Yes James - I did experience a whole lot of being with my emotions. But working with my T, she wouldn't allow me to get "stuck" in re-experiencing the emotions - have them, feel them, and then take a break - do something that makes me feel GOOD, too - and then talk about them. She was teaching me, I think, that I could feel everything - not just the radioactive waste stuck in my unconscious...
I have no idea what philosophy my T follows - but with my obsessive nature, it was vital that I didn't continue "banging my head on the brick wall" of those emotions, over & over. I mean: how else was I going to feel about what happened to me? I was going to be hurt, I was going to be extremely angry... sad... afraid...
and her role was to help me feel better. That is, after all, the goal of therapy.
Because in the end, what I've come to is that those awful feelings were exactly the correct response to the situation I was facing. The only reason I had those feelings in my present life (inappropriately), was because what I'd suppressed were the facts, the events, the memories... of what happened to me. Once the memories came back - the emotions lifted from my present life. (They still exist in conjunction with the memories...and all that's in the past and doesn't affect me NOW...)

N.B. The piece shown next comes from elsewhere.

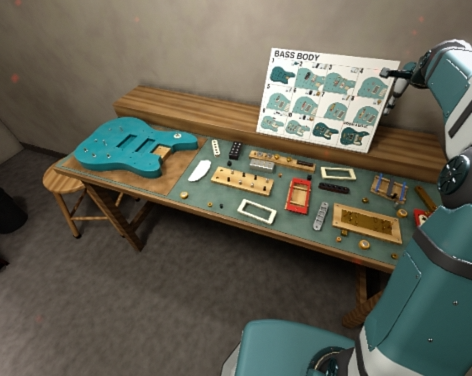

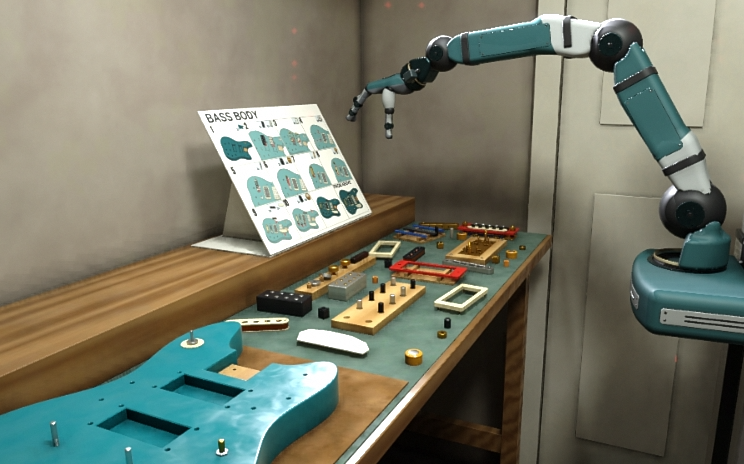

It's a fine line, I guess - between sitting with a feeling, working with it - and walking the dangerous edge of immersing yourself in a feeling without the possibility of a constructive result. For me, that would be hopelessness - total lack of power to control my own feelings and life - and I surely don't have any desire to go there, especially doing it to myself. Absolutely not useful to my healing, at all. Absolutely a dangerous place to go...
because if you accept hopelessness, despair, lack of control of your own emotions without the possibility of a benefit... to me, this is self-abuse. There is really only so much pain we can bear as humans - and I believe that Ami has borne way more than her share. I'm only suggesting that maybe it's time to put that burden down and try another path... maybe in addition to sitting with the emotions.